Research led by Beckman Research Institute of City of Hope shows that altered expression of the SMOC1 gene promotes a physiological change leading to higher blood sugar and decreased insulin expression and secretion in the body, as seen in type 2 diabetes.
Writing in Nature Communications, the team explained that higher expression of SMOC1 led to insulin-producing beta cells in the pancreas transforming into glucagon-producing alpha cells.
This is a phenomenon seen in people with type 2 diabetes leading to higher blood sugar levels, as glucagon acts to boost blood sugar and lower levels of insulin, which acts to reduce blood sugar.
“In healthy people, islet cells can mature in different directions—some become more like alpha cells, others like beta cells,” explained co-lead author Adolfo Garcia-Ocaña, PhD, a professor at Beckman Research Institute of City of Hope in California, in a press statement.
“In type 2 diabetes, the path only goes one way: beta cells start imitating alpha cells. This shift may explain why insulin levels drop and glucagon levels rise in people with the disease.”
Although this one-way trend of beta cells turning into alpha cells in type 2 diabetes is known about, the cell types and genes involved in this change were less clear. To investigate this further, Garcia-Ocaña and colleagues used specific techniques to look at gene expression in islet cells over time and also at how the cells are developing and changing over time. They evaluated islet samples from 26 donors; half of whom had type 2 diabetes and half did not.

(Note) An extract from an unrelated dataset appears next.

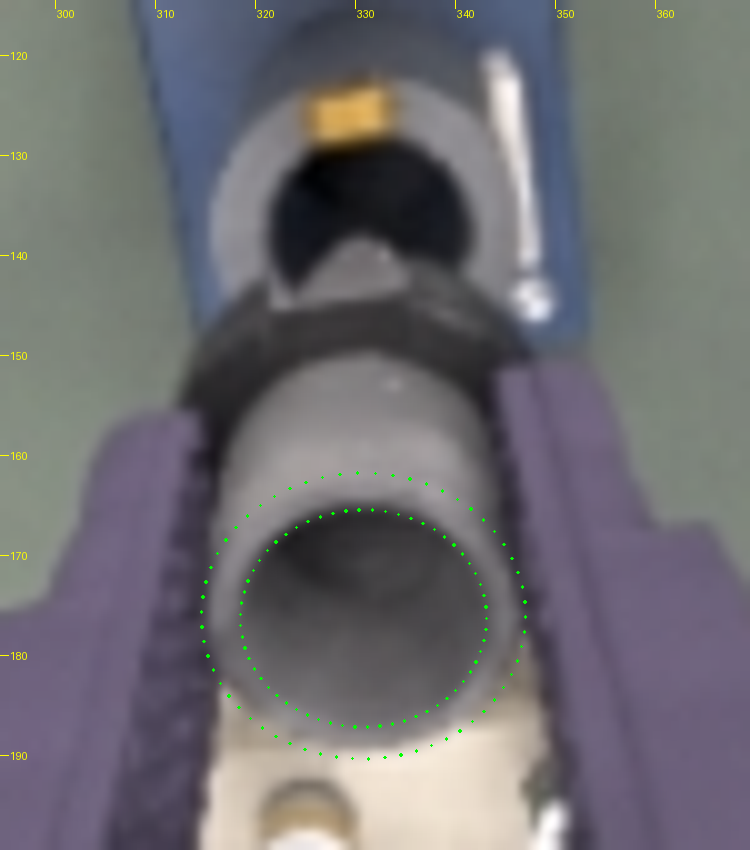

The researchers identified five different groups of alpha cells and ten genes linked to the transition from beta to alpha cells. The most important gene involved in this transition appeared to be SMOC1, which was seen in beta cells in people with type 2 diabetes.
“Normally, SMOC1 is active in healthy people’s alpha cells,” explained co-lead author Geming Lu, MD, an assistant professor at City of Hope. “But we saw it start showing up in the diabetic beta cells, too. It should not have been there.”
This research is early stage, but it suggests that dysfunctional SMOC1 is a key driver of the cellular transition to type 2 diabetes and could provide a potential target for the development of future targeted therapies for the condition.
The researchers plan to continue their research and find out more about the expression and regulation of SMOC1 in type 2 diabetes, then look for potential drug candidates that could block its abnormal expression.